Разделись в комнате, не смущаясь, отбросив сомнения. Было лишь одно главное — снова вместе.
— Так скучал по тебе, — Максим провел пальцами по губам Сергея. — Вот уж не думал… На стену лез… Идем уже, а то и без ванной сейчас …
Шум воды и теплые щекотные струйки душа сняли последнее напряжение. Теперь руки не метались по обнаженным телам, а были в тех самых местах, которые томились жаждой прикосновений. Ласкали и сжимали, поглаживали, проникали.
— Серж?
— М-м-м-м?
— Буду так звать тебя…
Макс от паха вверх провел ладонями по животу, потом по груди Сергея до левого соска, ущипнул, наклонился, обвел языком, прикусил. Залесский откинул голову, запустил пальцы в волосы Максима.
— А-а-а-а… да… сделай что-нибудь, или сейчас разорвет… у меня никого не было в Америке…
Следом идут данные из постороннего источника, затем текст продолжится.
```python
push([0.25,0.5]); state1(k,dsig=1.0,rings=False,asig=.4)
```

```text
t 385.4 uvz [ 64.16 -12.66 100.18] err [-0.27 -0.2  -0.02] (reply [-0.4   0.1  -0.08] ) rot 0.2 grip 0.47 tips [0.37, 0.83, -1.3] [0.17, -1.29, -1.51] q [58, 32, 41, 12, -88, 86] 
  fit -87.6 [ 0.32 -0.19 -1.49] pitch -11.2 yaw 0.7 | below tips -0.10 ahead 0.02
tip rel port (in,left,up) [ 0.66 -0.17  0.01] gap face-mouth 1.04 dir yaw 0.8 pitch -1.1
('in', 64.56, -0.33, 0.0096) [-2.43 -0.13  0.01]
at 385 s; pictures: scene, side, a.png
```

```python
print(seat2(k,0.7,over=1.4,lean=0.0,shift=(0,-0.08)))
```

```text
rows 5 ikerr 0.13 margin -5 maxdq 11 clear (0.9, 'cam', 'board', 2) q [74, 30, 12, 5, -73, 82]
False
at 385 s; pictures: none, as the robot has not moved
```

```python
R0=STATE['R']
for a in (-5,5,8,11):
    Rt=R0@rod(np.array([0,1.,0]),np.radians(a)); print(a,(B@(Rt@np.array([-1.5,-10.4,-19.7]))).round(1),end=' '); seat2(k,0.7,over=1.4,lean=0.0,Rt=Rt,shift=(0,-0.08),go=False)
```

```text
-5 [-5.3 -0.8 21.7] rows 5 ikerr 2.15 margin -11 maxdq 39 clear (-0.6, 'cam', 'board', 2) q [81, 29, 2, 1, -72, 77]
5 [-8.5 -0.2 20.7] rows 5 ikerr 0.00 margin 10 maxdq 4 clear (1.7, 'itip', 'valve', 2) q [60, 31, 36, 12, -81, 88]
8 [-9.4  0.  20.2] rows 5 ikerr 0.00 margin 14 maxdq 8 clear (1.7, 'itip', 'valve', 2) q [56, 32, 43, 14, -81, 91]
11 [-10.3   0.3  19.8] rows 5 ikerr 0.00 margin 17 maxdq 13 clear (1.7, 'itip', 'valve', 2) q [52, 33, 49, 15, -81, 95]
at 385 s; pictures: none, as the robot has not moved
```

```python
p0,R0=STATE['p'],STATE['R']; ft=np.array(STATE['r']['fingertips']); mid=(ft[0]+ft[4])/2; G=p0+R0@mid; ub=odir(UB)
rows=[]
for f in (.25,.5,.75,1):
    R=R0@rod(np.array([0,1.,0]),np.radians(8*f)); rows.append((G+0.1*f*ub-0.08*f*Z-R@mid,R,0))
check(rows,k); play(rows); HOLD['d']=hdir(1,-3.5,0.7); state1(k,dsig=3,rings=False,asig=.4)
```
— А у меня тут… Ха-ха-ха… Ну вот что ты… Сережа… да-а-а…
— А что ты делал после наших телефонных разговоров? — Сергей сжимал и ласкал возбужденный член Макса, все ускоряя движения.
— Мысленно тебя трахал, — между поцелуями и стонами с трудом произнес Макс. — На фотки… блядь… а-а-а-а-а-а-а… Я кончу сейчас… хочу с тобой.
— Д-а-а-а…
Кончили оба, но разрядки не почувствовали, только сильнее возбудились от близости, хотели большего. Медленно вытирались, не спешили в комнату.
— Макс…
— Что?
— Подожди меня там, я сейчас… В Америке такие магазины есть… я смазку привез.
Максима затрясло от одной мысли, что это возможно и Сергей сам говорит, но сдержался, ответил на коротком выдохе:
— Хорошо…
И опять припал к губам Сережи. Тот отвечал и повторял:
— Так иди… я сейчас…
Максим понимал, что надо дать время подготовиться, а не мог и шага сделать, боялся, что вдруг все это исчезнет.
— Хорошо… я иду, иду…
Не исчезнет, понятное дело, он сам все устроил, надолго, наверняка. Это теперь их дом. Никто не вломится, не помешает, не посмотрит косо, помешивая суп на общей кухне. Ебаная общага! Бабы там были злые, языкастые. Стервы.
Да что о них вспоминать. Ольга хорошая, ей спасибо. Макс по-честному с ней обошелся, заплатил, благо было чем. Ведь и кооператив этот не с неба упал.
Максим взял сигарету, накинул халат, вышел на лоджию, но не закурил, только размял в пальцах, кинул в пепельницу, закрепленную на ограждении…
Вот он — их дом. И Серж никогда не узнает правды, как все это вышло на самом деле. Лазарев довольно ухмыльнулся, вспомнил трясущиеся щеки Якова, когда на стол шлепнулась толстая папка с фотографиями, показаниями свидетелей, копиями документов и проект искового заявления. Статья Уголовного кодекса России сто тридцать один — изнасилование несовершеннолетнего, срок давности привлечения к уголовной ответственности десять лет, а прошло всего четыре… Четыре года Сережиных мучений.
Максим с трудом сдерживался, но смог остаться в рамках приличий, даже не матерился. Он популярно объяснил Якову, какие светят последствия, если de facto подтвердится de jure. Яков был развратником, сволочью, уродом, но не дураком, понял с первого раза. Через месяц Максим получил документы на квартиру, ключи и сберкнижку с валютным счетом на свое имя. Придушить Яшку руки по-прежнему чесались, но помня о том, где крутился бывший благодетель Залесского, Макс решил, что судьба и сама с этим разберется.